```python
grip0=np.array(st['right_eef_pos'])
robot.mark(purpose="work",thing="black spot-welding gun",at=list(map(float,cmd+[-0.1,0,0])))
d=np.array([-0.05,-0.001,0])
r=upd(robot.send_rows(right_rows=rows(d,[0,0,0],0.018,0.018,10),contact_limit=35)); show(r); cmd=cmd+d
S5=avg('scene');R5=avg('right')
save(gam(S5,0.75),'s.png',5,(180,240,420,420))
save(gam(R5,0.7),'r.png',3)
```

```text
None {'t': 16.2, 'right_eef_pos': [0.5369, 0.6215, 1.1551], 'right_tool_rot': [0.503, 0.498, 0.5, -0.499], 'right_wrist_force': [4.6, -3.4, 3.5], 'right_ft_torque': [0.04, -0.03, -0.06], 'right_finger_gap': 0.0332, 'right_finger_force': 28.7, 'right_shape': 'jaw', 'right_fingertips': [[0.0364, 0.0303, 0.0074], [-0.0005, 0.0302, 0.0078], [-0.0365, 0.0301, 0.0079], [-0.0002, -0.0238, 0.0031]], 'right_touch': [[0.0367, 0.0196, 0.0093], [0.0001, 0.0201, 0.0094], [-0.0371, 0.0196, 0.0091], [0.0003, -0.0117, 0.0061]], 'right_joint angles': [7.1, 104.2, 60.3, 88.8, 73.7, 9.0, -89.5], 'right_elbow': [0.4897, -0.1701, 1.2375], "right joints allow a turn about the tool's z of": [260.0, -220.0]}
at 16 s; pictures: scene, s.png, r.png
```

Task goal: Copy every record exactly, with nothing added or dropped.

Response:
```python
grip0=np.array(st['right_eef_pos'])
robot.mark(purpose="work",thing="black spot-welding gun",at=list(map(float,cmd+[-0.1,0,0])))
d=np.array([-0.05,-0.001,0])
r=upd(robot.send_rows(right_rows=rows(d,[0,0,0],0.018,0.018,10),contact_limit=35)); show(r); cmd=cmd+d
S5=avg('scene');R5=avg('right')
save(gam(S5,0.75),'s.png',5,(180,240,420,420))
save(gam(R5,0.7),'r.png',3)
```

```text
None {'t': 16.2, 'right_eef_pos': [0.5369, 0.6215, 1.1551], 'right_tool_rot': [0.503, 0.498, 0.5, -0.499], 'right_wrist_force': [4.6, -3.4, 3.5], 'right_ft_torque': [0.04, -0.03, -0.06], 'right_finger_gap': 0.0332, 'right_finger_force': 28.7, 'right_shape': 'jaw', 'right_fingertips': [[0.0364, 0.0303, 0.0074], [-0.0005, 0.0302, 0.0078], [-0.0365, 0.0301, 0.0079], [-0.0002, -0.0238, 0.0031]], 'right_touch': [[0.0367, 0.0196, 0.0093], [0.0001, 0.0201, 0.0094], [-0.0371, 0.0196, 0.0091], [0.0003, -0.0117, 0.0061]], 'right_joint angles': [7.1, 104.2, 60.3, 88.8, 73.7, 9.0, -89.5], 'right_elbow': [0.4897, -0.1701, 1.2375], "right joints allow a turn about the tool's z of": [260.0, -220.0]}
at 16 s; pictures: scene, s.png, r.png
```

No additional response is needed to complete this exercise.